The Agency believes that it is not excessive control for a franchisor to have a ROFR (allowing the franchisor to match an offer for the purchase proposed by a third party) on a sale of the franchised business or the real estate where the business is operating. Some franchise agreements extend these ROFR provisions to other types of transfers, including a transfer of an ownership interest between existing owners of a franchisee entity (e.g., a sale of stock by one owner of a franchisee entity to another existing owner) or a transfer of an ownership interest by one of several existing owners to a third party. These “partial change of ownership” transactions do not contemplate a sale of the business entity but rather a sale of an ownership interest in the business entity. The Agency believes that the ability of the owners of a franchisee entity to change ownership percentages or control of the business entity among themselves or their family members is a basic feature of an independent business. In other words, the business entity should have the ability to transfer its interest among its owners or the families of the owners, and a franchisor should not have the ability to step in under these circumstances and become a partial owner of the franchisee's business without the franchisee's consent. However, if the partial change of ownership involves a transfer to an outside third party (not a current owner or a family member of a current owner), the issue becomes more complicated. SBA invites comments on partial change of ownership interest issues, including whether a franchisor should have the ability to match a third party's offer and become a partial owner of the business without the consent of the franchisee. SBA also invites comments regarding whether transfers between family members or other related parties or entities should impact these issues.

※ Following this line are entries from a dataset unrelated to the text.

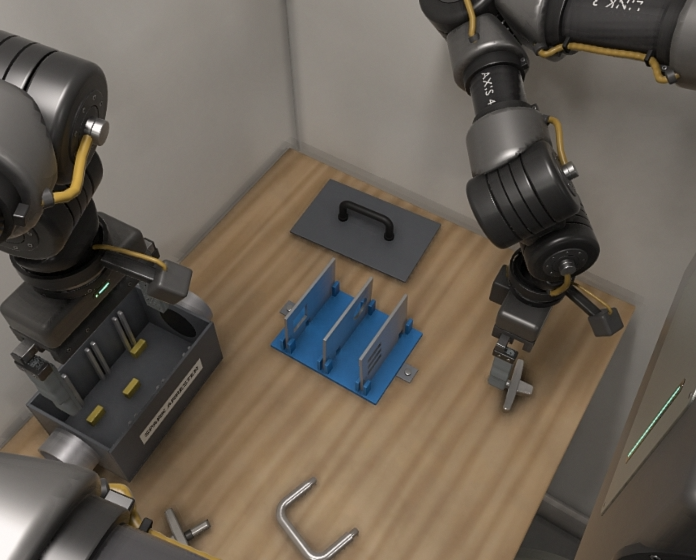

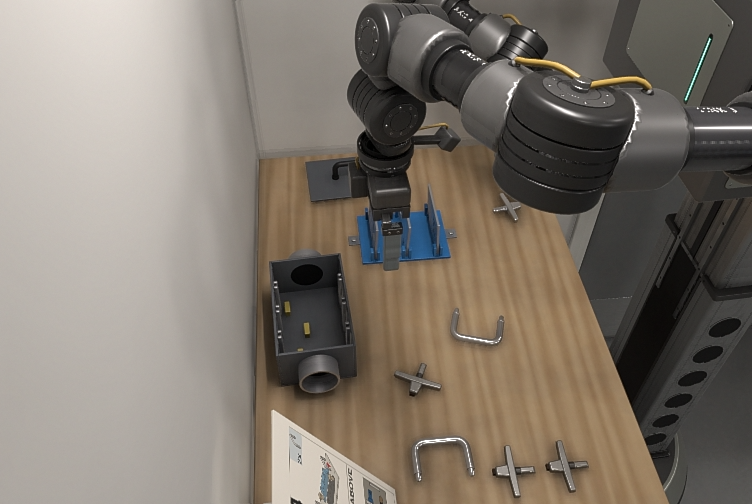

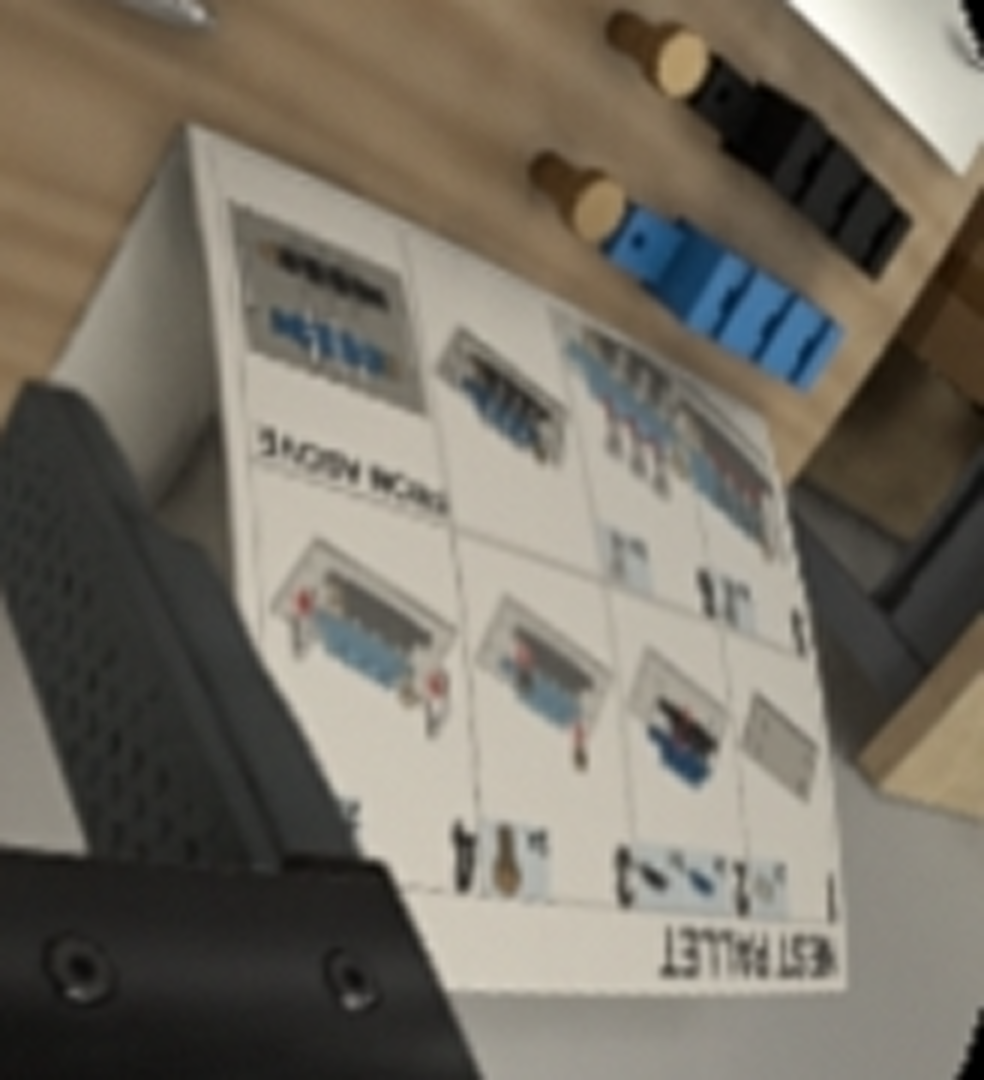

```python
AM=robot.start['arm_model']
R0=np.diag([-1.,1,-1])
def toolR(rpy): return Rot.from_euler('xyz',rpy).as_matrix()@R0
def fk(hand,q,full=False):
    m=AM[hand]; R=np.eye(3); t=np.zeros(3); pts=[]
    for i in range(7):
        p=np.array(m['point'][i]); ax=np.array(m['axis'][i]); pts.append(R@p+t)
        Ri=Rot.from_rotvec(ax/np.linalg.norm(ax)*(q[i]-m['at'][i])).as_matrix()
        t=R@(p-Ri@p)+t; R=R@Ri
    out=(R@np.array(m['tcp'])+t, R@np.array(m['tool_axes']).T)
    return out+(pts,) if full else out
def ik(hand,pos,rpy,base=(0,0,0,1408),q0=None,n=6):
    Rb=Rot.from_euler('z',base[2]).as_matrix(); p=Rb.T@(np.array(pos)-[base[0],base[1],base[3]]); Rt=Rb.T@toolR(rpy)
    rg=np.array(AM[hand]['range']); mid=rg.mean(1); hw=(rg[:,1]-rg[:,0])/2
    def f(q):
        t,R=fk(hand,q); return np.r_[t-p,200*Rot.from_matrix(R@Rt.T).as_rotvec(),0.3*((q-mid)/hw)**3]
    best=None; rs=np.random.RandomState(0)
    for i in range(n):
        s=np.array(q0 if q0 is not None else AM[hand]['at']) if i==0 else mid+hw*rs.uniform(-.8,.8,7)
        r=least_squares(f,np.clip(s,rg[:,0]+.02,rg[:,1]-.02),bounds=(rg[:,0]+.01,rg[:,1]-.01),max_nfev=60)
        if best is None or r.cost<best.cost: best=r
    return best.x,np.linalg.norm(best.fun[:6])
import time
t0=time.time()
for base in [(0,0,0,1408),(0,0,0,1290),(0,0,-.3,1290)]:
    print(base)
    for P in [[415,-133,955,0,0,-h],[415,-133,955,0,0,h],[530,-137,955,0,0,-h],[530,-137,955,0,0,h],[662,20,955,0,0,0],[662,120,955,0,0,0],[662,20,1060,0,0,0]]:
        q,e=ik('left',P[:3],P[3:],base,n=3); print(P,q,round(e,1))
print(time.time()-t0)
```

C. Option To Purchase/Lease Real Estate Owned by the Franchisee

SBA has taken the position that an independent business must have the ability to control the real estate that it owns or is purchasing in connection with the establishment of a franchise. If a franchisor wants to control the particular real property on which the franchised business is to be located, the franchisor can acquire the property and lease it to the franchisee. However, if the franchisee is the owner of the real property, the Agency has taken the position that provisions in a franchise agreement that force the franchisee to sell the property to the franchisor upon expiration, termination or non-renewal of a franchise agreement are evidence of excessive control, even if the provision provides for payment of the Fair Market Value of the real estate. A franchisee may prefer to hold on to the property rather than sell it upon expiration, termination or non-renewal of the franchise agreement. SBA believes that an independent franchisee that has met its obligations under the franchise agreement and that owns the real property should not be forced to sell the property and should be able to make a profit from the operation of a subsequent business on the site or through other income-producing means, subject to any non-compete provisions or de-branding requirements of the franchise location. SBA has not, however, objected to language in franchise agreements that gives a franchisor a ROFR on the sale of real estate (the ability to match the offer of a third party). SBA is interested in comments regarding real estate transactions that may occur during or at the conclusion of the franchise agreement term, and whether brand protection by the franchisor should be balanced against the franchisee's right to control and/or dispose of the real property with complete discretion.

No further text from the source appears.